I frown at the faintest crack of bones and the ripple of fur as his eyes lighten to gold and flash back to onyx. His fingers clench and unclench.
“I have an idea,” Laleh pipes up. “Open a portal and send us home. Problem solved.”
If looks could kill, my friend would be ash when Darrius swivels in her direction, nostrils flaring. “She. Stays.”
The king speaks as though it’s through a mouthful of fangs, his gaze glinting the gold of the manticore and turning utterly feral.
Without another word or heated glance in my direction, Darrius turns and leaves. I blink, shocked at his brusque manner, though by now I should not be. I fight the urge to run after him and keep myself firmly planted at Laleh’s side. The king can manage his own curse.
Ani clears her throat and bows slightly. “Forgive my brother. He’s . . . worried.”
“What were you going to say before?” I ask. “He can claim what?”
Her cheeks redden. “Never mind.”
“Ani.”
“You should let your friend rest,” the princess says. She looks at Laleh. “Your presence is not required at the feast, but you are welcome if you feel well enough.”
Laleh lets out a cackle. “Oh, I would not miss that for the world.”

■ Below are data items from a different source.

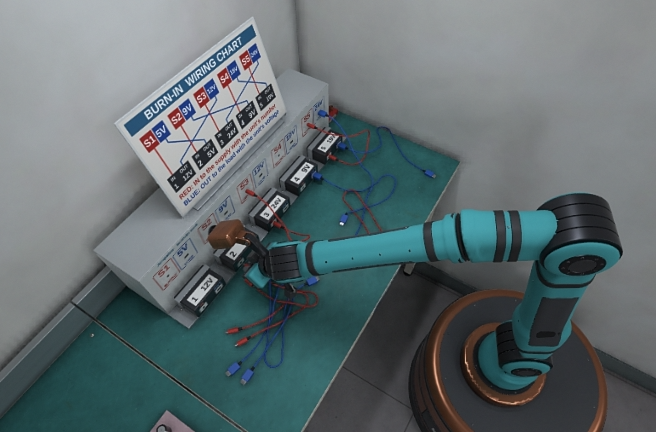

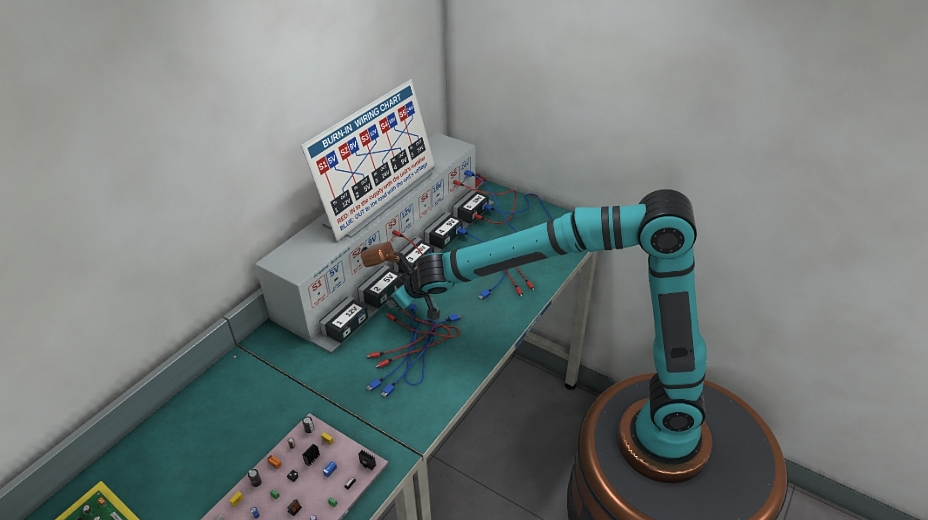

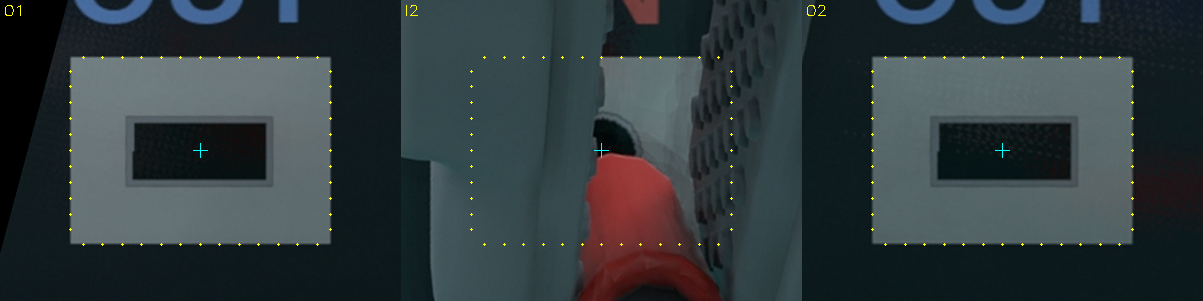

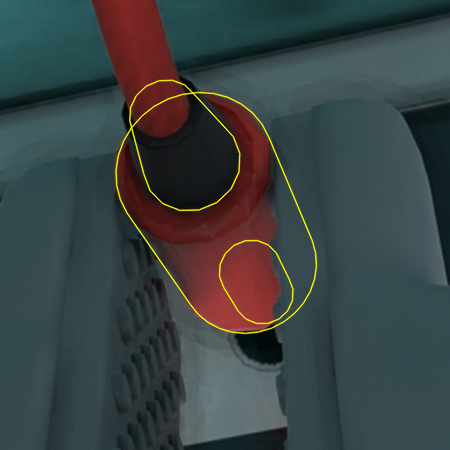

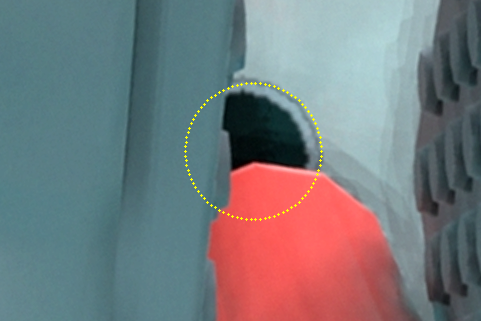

Ani takes her leave after speaking quietly to the healer. As I rise from the bed, Laleh grips my fingers as though she doesn’t want me to go. “Promise me we will get a chance to really talk later.”
“We will.” I peer at her, a belated thought occurring to me. “Laleh, was I romantically involved with the new king of Oryndhr?” I pause, the words tying up my tongue. “I’m not engaged or married to him or anything, am I?”
Her brow furrows, a peculiar, confused look passing over her face.
“No, you’re not.” She shakes her head, but then, it’s as if a dark cloud lifts because she grins and winks.
“Don’t think you and I won’t have a nice long chat about all that throbbing sexual tension earlier, so save me a dance tonight,” she warns, waggling her eyebrows.
I shake my head and release a breathless laugh at her glee.
Good to know that in all of this chaos some things never change.
***
THE FEAST TAKES place in the massive open meadow behind the castle.
The expansive grounds are covered with colorful tents, and music spills from the biggest one at the center, while the smaller ones appear to house foods, curiosities, and various performers, including magical fire eaters, ice wielders, and earth carvers.